Perhaps you’re not the right person to ask this and this isn’t the right thread to pose these questions, sorry if that’s the case. But I’m a bit worried unless there’s a clear vision or very meticulous subtyping that sequence long covid could yield a bit of a muddle data wise.
 
Do you know much about how this is planning to be done?

Because you can pick up quite different things depending on the case definition, and even then, even the strictest definitions will pick up quite a heterogenous group. From people who have what looks like OI, to maybe Post-Viral Fatigue, to full blown ME/CFS, to stomach-symptoms post-COVID to who knows what else (and that’s assuming all known pathologies and “minor” things like loss of taste are excluded). And then what happens to post-covid me/cfs samples? do they get included? are they redundant.

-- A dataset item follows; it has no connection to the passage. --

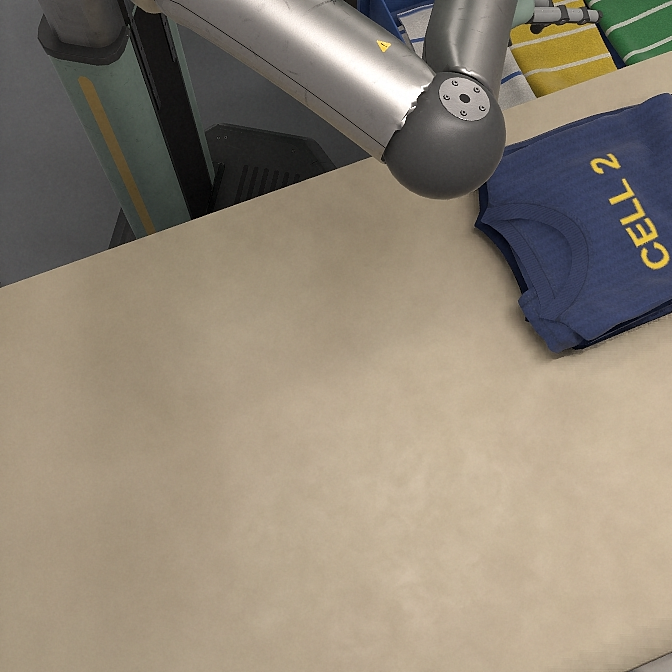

Perhaps you’re not the right person to ask this and this isn’t the right thread to pose these questions, sorry if that’s the case. But I’m a bit worried unless there’s a clear vision or very meticulous subtyping that sequence long covid could yield a bit of a muddle data wise.
In case it helps, a reply of mine to a similar question over on the main SequenceME thread,
The definition is yet to be decided upon and forms part of the work already funded by previous supporters. I can't guarantee at this stage what the definition will be but we are well aware that it will need to be better than anything as vague as "3 months of any symptom at all after a Covid infection". Given that eventually we will be comparing them with DecodeME particpants I personally would like to see all LC participants evaluated with the DecodeME questionnaire for likely ME/CFS status.